The 'raison d'etre' for this blog...

Tuesday, March 27, 2012

Extracts from the writings of George Macdonald: on nature...

“...the appearances of nature are the truths of nature, far deeper than any scientific discoveries in and concerning them. The show of things is that for which God cares most, for their show is the face of far deeper things than they…It is through their show, not their analysis, that we enter into their deepest truths. What they say to the childlike soul is the truest thing to be gathered of them. To know a primrose is a higher thing than to know all the botany of it – just as to know Christ is an infinitely higher thing than to know all theology, all that is said about His person, or babbled about His work…So Nature as well exists primarily for her face, her look, her appeals to the heart and the imagination, her simple service to human need, and not for the secrets to be discovered in her and turned to man’s farther use.”

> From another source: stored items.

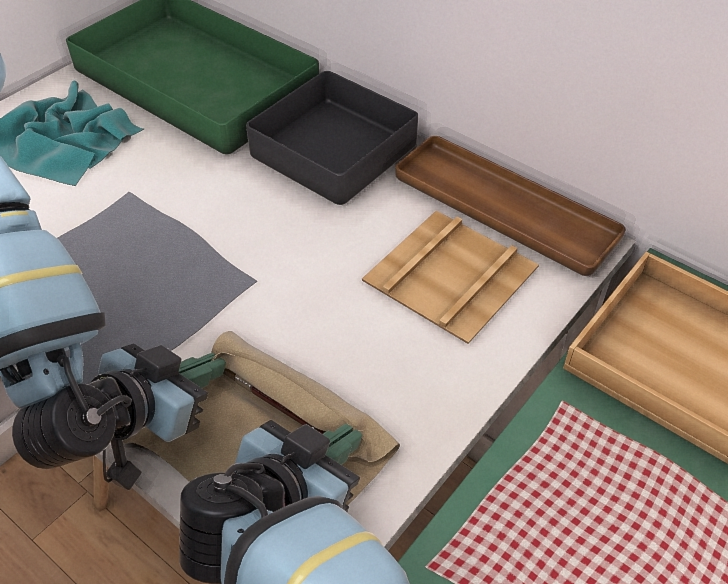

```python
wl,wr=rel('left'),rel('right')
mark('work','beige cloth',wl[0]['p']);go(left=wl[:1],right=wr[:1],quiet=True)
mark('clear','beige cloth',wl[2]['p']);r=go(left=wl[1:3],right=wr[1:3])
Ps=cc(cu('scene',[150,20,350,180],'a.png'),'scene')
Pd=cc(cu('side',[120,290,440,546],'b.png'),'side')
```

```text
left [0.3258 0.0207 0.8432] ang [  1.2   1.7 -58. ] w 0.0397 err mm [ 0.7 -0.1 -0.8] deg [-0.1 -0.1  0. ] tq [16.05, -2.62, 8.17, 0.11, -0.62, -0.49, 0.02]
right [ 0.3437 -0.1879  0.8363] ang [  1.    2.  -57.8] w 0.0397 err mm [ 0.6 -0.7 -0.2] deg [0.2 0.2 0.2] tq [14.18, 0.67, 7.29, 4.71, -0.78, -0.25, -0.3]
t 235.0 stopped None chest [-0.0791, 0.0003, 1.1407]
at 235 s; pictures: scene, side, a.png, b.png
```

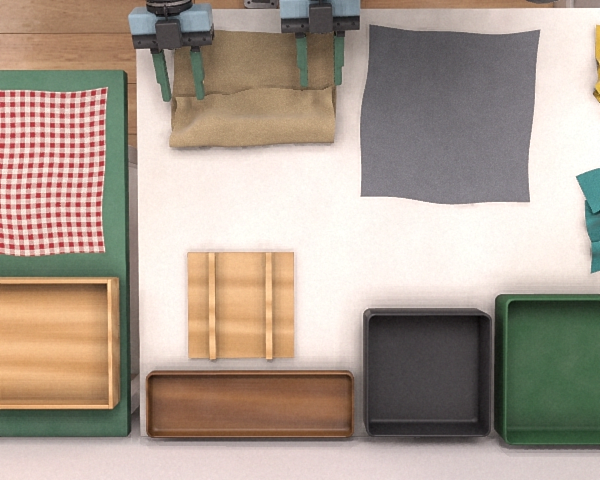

“Human science is but the backward undoing of the tapestry-web of God’s science, works with its back to Him, and is always leaving Him – His intent, that is, His perfected work – behind it, always going farther and farther away from the point where His work culminates in revelation. “[Emphasis added]

“What notion should we have of the unchanging and unchangeable, without the solidity of matter?… How should we imagine what we may of God without the firmament over our heads, a visible sphere, yet a formless infinitude? What idea of God could we have without the sky?”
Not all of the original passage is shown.